Veja bem, nem o Mauro Cid está sendo objeto de um procedimento administrativo no Exército Brasileiro. Não tem nada correndo contra ele. Nem o general [André] Allão, do Décimo Comando Militar em Fortaleza, que disse que militares deveriam desobedecer ordens de outros poderes.

Nem o tenente coronel Fernandes da Hora, que era o comandante da guarda presidencial no Planalto e que foi cúmplice de predadores das Forças Armadas que estavam lá dentro [no 8 de janeiro]. Nenhum deles está respondendo a processo no âmbito das Forças Armadas.

Se isso for uma regra, acho que a probabilidade de termos uma surpresa histórica numa conjuntura de instabilidade e de muita tensão social, onde pode haver uma crise política e institucional do regime civil, não tenho dúvidas que os militares poderão se alçar novamente ao exercício do "poder moderador", que eles se auto-atribuem delirantemente.

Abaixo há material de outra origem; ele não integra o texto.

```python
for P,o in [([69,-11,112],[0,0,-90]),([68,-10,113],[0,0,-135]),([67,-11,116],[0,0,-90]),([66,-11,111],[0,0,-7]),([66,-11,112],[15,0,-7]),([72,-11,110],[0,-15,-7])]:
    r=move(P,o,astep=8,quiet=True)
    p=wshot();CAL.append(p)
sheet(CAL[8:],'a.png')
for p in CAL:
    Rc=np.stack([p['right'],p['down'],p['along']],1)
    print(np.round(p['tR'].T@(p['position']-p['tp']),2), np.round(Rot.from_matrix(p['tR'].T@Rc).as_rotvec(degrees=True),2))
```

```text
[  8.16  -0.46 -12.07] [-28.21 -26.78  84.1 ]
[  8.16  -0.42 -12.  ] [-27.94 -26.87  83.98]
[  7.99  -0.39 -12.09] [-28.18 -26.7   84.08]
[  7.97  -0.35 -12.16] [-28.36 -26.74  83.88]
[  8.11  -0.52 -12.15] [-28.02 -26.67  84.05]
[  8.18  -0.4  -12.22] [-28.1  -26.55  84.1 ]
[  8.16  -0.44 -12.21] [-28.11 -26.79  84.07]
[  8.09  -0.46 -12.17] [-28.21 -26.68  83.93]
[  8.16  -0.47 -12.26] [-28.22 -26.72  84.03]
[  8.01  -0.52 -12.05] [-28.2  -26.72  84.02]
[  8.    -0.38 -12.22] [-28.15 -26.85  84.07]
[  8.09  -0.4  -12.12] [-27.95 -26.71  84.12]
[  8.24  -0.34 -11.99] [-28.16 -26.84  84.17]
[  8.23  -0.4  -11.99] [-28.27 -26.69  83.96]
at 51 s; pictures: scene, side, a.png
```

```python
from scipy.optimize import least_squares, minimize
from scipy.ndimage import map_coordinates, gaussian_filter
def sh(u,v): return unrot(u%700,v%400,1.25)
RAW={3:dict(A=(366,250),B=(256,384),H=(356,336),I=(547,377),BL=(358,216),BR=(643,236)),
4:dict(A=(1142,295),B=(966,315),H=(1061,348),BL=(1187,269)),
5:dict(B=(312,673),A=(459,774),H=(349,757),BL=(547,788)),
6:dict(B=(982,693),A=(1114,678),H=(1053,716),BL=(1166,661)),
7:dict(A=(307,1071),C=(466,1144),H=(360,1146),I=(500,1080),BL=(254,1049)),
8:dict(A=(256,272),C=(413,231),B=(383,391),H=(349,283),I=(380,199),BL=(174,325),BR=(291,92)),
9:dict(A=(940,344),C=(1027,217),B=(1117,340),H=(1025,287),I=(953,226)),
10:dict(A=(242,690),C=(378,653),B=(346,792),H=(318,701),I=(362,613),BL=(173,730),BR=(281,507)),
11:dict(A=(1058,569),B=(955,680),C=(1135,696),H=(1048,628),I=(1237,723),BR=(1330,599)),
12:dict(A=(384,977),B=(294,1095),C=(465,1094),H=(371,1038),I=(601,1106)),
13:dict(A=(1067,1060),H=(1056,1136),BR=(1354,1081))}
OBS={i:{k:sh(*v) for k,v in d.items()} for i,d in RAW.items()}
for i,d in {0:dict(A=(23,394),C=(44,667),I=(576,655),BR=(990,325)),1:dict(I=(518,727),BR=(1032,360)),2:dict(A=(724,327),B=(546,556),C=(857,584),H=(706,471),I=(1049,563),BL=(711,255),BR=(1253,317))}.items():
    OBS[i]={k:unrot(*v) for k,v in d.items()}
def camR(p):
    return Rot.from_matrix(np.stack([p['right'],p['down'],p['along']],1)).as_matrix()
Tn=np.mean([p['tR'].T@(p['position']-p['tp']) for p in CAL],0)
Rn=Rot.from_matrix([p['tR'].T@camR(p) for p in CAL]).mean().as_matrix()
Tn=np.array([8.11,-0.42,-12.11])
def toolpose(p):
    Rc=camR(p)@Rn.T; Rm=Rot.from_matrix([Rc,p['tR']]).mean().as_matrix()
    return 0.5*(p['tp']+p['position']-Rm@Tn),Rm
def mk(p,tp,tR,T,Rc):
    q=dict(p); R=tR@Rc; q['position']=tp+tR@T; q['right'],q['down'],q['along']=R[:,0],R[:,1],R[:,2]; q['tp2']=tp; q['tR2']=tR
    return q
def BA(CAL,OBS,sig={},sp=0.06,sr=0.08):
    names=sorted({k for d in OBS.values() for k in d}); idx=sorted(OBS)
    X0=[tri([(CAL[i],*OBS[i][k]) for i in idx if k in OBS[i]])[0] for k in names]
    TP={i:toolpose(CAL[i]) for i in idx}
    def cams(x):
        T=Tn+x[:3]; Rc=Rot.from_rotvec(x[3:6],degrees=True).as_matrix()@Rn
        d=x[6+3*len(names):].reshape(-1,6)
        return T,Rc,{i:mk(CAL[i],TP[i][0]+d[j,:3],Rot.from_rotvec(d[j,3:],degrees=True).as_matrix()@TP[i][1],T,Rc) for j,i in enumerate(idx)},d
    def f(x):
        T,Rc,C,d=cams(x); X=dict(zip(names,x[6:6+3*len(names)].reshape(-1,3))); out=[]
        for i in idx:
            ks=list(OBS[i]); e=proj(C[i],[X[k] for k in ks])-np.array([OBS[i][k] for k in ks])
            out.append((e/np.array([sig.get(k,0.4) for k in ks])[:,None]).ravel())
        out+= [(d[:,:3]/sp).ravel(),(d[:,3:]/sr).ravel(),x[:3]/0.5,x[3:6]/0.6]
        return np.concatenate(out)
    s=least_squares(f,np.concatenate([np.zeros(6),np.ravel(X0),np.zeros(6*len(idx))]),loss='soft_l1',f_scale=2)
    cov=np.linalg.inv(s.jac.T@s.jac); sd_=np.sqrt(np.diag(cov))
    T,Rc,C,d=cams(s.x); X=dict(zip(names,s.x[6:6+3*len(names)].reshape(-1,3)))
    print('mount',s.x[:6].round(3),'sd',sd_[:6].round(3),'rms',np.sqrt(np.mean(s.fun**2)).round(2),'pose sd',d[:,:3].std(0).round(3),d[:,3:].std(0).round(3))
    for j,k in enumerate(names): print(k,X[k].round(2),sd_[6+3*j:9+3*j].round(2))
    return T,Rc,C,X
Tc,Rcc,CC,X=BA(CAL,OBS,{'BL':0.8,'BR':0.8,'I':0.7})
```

Porém, se isso vier a acontecer, não teremos aqui o amadorismo, do ponto de vista do descontrole do processo, como vimos até agora [depois da derrota eleitoral de Bolsonaro], que foram completamente incapazes. Acho que eles aprenderam. Se eles voltarem, voltam para algo muito pior do que a gente viu nesses últimos quatro anos de Bolsonaro.